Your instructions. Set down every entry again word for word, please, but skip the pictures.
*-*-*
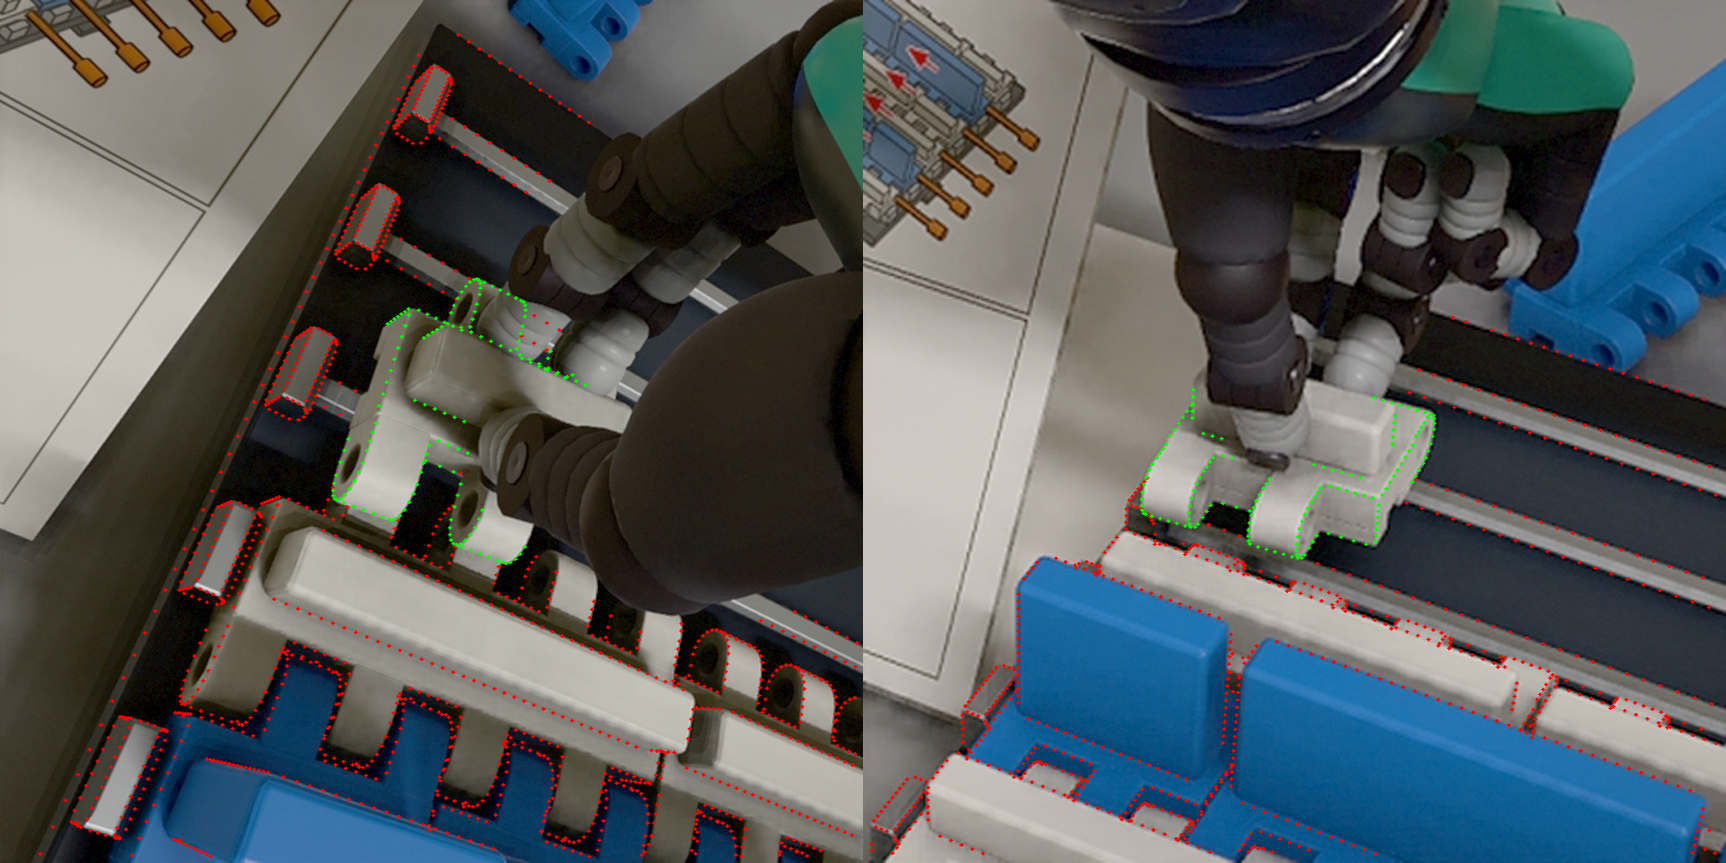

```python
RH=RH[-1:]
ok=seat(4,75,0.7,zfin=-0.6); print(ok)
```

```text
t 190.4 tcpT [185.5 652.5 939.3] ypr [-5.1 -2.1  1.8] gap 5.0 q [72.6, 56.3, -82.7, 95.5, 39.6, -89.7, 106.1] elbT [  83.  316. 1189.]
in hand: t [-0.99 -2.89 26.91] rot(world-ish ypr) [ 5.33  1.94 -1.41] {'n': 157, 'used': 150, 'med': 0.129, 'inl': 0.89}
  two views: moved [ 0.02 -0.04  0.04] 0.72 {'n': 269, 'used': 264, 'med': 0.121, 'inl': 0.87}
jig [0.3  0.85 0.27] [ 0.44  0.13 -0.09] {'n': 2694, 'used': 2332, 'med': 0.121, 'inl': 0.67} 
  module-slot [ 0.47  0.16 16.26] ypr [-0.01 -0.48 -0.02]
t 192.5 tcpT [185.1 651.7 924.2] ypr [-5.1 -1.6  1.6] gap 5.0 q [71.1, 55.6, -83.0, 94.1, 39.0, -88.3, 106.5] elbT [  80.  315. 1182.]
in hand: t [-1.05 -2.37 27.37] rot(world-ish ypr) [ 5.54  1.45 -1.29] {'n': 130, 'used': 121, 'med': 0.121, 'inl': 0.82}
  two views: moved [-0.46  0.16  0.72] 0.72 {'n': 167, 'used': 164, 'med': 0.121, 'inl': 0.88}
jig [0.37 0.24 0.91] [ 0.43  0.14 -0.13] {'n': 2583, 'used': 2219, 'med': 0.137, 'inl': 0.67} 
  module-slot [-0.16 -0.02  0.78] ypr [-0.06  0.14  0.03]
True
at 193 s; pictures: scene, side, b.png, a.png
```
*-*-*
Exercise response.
```python
RH=RH[-1:]
ok=seat(4,75,0.7,zfin=-0.6); print(ok)
```

```text
t 190.4 tcpT [185.5 652.5 939.3] ypr [-5.1 -2.1  1.8] gap 5.0 q [72.6, 56.3, -82.7, 95.5, 39.6, -89.7, 106.1] elbT [  83.  316. 1189.]
in hand: t [-0.99 -2.89 26.91] rot(world-ish ypr) [ 5.33  1.94 -1.41] {'n': 157, 'used': 150, 'med': 0.129, 'inl': 0.89}
  two views: moved [ 0.02 -0.04  0.04] 0.72 {'n': 269, 'used': 264, 'med': 0.121, 'inl': 0.87}
jig [0.3  0.85 0.27] [ 0.44  0.13 -0.09] {'n': 2694, 'used': 2332, 'med': 0.121, 'inl': 0.67} 
  module-slot [ 0.47  0.16 16.26] ypr [-0.01 -0.48 -0.02]
t 192.5 tcpT [185.1 651.7 924.2] ypr [-5.1 -1.6  1.6] gap 5.0 q [71.1, 55.6, -83.0, 94.1, 39.0, -88.3, 106.5] elbT [  80.  315. 1182.]
in hand: t [-1.05 -2.37 27.37] rot(world-ish ypr) [ 5.54  1.45 -1.29] {'n': 130, 'used': 121, 'med': 0.121, 'inl': 0.82}
  two views: moved [-0.46  0.16  0.72] 0.72 {'n': 167, 'used': 164, 'med': 0.121, 'inl': 0.88}
jig [0.37 0.24 0.91] [ 0.43  0.14 -0.13] {'n': 2583, 'used': 2219, 'med': 0.137, 'inl': 0.67} 
  module-slot [-0.16 -0.02  0.78] ypr [-0.06  0.14  0.03]
True
at 193 s; pictures: scene, side, b.png, a.png
```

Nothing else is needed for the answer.